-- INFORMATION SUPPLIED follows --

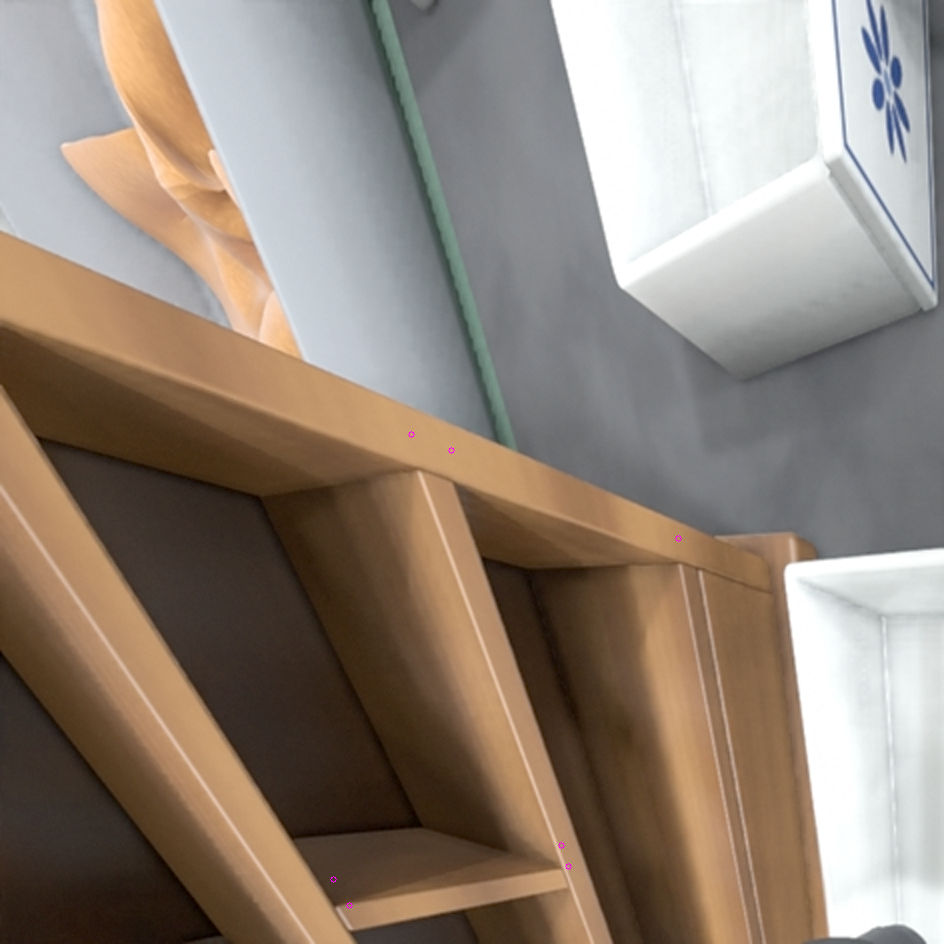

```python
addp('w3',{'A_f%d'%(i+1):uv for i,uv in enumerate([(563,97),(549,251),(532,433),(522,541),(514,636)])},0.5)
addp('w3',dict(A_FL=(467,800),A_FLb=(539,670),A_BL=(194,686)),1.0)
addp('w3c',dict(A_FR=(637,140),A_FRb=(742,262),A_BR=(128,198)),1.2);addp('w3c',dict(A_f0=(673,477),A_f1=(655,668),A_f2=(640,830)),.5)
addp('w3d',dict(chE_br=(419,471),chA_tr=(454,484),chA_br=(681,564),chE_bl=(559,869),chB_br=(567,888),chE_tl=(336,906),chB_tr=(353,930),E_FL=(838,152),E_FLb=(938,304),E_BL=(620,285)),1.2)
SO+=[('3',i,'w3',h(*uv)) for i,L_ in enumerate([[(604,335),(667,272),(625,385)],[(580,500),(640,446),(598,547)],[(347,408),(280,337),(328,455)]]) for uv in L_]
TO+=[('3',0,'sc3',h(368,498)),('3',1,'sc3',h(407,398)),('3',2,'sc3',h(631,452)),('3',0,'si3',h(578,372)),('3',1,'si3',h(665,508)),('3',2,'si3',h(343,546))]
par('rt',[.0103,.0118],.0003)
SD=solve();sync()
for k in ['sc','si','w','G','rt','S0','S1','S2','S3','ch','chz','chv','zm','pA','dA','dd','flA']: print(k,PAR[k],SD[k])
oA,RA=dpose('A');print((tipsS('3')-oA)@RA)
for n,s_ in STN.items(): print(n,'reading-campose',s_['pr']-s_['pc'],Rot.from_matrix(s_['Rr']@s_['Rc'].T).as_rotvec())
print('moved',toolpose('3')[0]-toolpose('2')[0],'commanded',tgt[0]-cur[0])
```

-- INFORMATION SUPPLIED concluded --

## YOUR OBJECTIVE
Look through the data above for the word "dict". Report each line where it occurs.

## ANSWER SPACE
addp('w3',dict(A_FL=(467,800),A_FLb=(539,670),A_BL=(194,686)),1.0)
addp('w3c',dict(A_FR=(637,140),A_FRb=(742,262),A_BR=(128,198)),1.2);addp('w3c',dict(A_f0=(673,477),A_f1=(655,668),A_f2=(640,830)),.5)
addp('w3d',dict(chE_br=(419,471),chA_tr=(454,484),chA_br=(681,564),chE_bl=(559,869),chB_br=(567,888),chE_tl=(336,906),chB_tr=(353,930),E_FL=(838,152),E_FLb=(938,304),E_BL=(620,285)),1.2)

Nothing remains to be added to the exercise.